I found a delicious recipe from Buns in My Oven on Pinterest recently for a Summer Squash Gratin.  By definition “au gratin” is a dish sprinkled with bread crumbs or cheese, or both and then browned.  Mother used to make au gratin potatoes and scalloped potatoes.  I think these are a combination of those two comfort dishes.

I pinned the recipe here to my Pinterest vegetable board.  I added my own twist by including sweet potatoes and slightly more heavy cream for the added vegetable.

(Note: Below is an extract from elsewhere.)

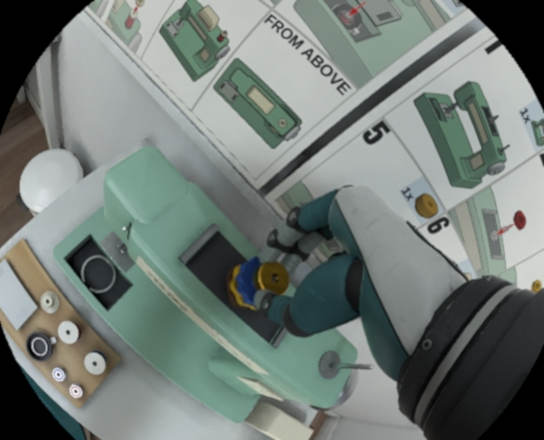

One of my favorite kitchen items, are these white, porcelain baking dishes from Sur la Table (they are on sale right now).  I have six different sizes from half to six quart and they nest together perfectly in the cabinet. White dishware is the perfect way to showcase your creations because the food is the star!


1 medium zucchini
1 medium yellow squash
1 medium potato
1 medium sweet potato (I added this)
1/2 cup heavy cream (I increased it to one cup since I added the sweet potato)

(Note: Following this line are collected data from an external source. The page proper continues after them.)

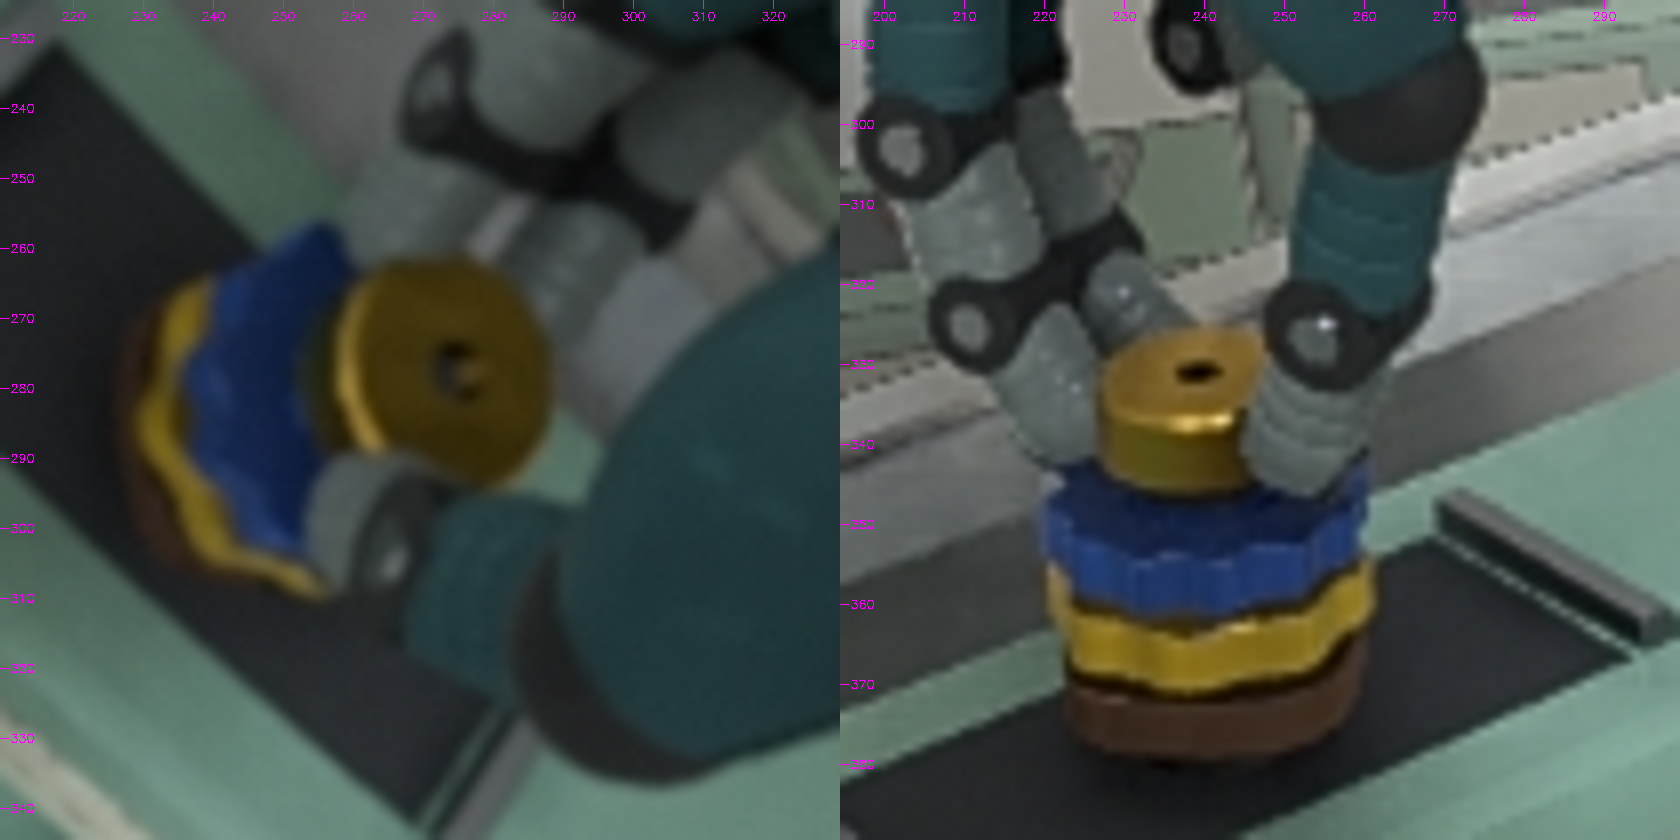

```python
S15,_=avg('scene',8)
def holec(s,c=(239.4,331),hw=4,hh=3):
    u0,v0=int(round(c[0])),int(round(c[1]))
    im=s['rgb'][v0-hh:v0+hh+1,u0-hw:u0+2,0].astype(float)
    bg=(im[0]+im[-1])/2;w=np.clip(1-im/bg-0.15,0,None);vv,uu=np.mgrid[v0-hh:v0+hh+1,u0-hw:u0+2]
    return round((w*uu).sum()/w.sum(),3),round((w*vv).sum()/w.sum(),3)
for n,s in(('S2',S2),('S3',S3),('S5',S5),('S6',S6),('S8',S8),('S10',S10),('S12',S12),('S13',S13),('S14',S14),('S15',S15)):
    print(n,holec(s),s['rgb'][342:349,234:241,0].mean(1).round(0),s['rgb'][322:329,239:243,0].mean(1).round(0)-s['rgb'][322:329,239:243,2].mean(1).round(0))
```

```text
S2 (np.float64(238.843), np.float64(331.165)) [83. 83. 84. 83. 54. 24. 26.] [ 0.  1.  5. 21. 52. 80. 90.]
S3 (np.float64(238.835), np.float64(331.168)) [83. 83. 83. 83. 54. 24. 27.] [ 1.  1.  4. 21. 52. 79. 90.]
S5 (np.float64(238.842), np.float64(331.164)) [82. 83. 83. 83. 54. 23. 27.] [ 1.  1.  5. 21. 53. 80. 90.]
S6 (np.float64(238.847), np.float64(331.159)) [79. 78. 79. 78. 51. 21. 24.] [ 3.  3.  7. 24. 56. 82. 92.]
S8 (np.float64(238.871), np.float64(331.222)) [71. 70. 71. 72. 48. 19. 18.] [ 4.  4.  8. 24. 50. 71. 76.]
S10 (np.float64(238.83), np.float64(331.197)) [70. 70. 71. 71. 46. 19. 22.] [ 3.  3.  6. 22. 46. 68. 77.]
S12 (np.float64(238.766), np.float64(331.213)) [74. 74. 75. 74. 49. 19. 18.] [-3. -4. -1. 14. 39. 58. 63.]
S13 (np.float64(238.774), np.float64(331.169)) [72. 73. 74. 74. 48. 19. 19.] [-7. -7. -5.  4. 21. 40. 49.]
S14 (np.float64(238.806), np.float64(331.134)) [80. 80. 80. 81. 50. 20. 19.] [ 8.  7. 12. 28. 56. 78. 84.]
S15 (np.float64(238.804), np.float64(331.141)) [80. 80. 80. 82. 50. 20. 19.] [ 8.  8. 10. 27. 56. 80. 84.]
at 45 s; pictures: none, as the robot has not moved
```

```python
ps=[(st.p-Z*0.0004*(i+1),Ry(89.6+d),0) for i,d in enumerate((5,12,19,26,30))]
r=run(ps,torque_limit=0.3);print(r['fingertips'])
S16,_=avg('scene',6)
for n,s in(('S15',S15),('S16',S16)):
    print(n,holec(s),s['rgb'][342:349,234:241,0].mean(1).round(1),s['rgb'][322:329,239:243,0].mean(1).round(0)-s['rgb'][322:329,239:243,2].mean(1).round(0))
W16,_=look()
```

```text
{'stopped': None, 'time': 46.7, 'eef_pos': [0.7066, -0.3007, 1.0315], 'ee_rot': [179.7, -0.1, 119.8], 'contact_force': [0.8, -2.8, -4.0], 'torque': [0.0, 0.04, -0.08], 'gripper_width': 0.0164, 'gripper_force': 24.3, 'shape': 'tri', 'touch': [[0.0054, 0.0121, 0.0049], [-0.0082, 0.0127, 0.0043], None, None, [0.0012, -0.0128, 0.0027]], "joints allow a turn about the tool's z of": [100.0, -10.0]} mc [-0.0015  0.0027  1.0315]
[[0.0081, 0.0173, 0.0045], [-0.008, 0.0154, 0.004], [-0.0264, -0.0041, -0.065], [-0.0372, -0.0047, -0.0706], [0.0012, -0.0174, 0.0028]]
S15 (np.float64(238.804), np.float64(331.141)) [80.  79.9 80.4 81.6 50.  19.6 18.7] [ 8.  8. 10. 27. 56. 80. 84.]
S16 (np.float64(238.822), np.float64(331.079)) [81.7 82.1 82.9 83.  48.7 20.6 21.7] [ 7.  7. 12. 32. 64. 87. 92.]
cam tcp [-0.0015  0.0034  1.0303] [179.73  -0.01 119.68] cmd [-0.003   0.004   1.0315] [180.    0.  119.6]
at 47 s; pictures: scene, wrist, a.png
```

4 ounces extra sharp white cheddar, grated (I used an entire package of Cracker Barrel)
Salt and pepper, to taste
Preheat the oven to 425 degrees. Slice the zucchini and yellow squash to between 1/4 and 1/8 inch thick. Slice the potato into paper thin slices (I used a mandolin – be very careful).
Place all the sliced vegetables into a bowl and toss to mix them up (I didn’t do this, I just layered them one variety at a time)

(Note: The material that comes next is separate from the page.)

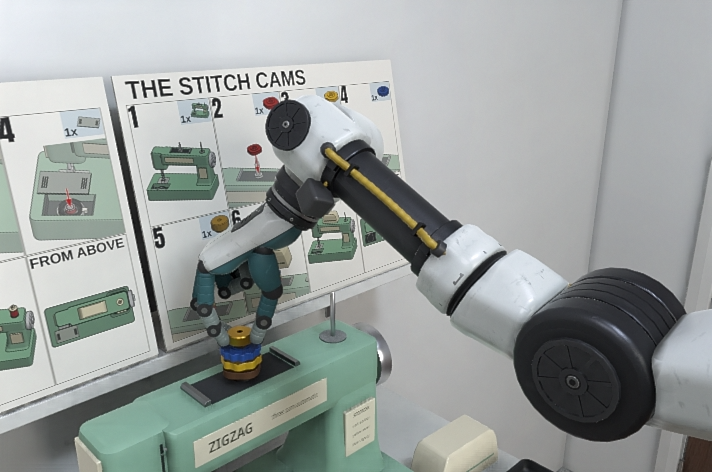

Place a single layer of mixed vegetables in the bottom of a buttered 2 quart baking dish.  Sprinkle with salt and pepper. Sprinkle on 1/3 of the cheese.
Repeat the layers twice more and pour the heavy cream over the top.
Cover the dish in foil and bake for 25 minutes. Remove the foil and bake for another 15 minutes.
I served it with grilled salmon and it was perfect.  And Miss Bee enjoyed it, too!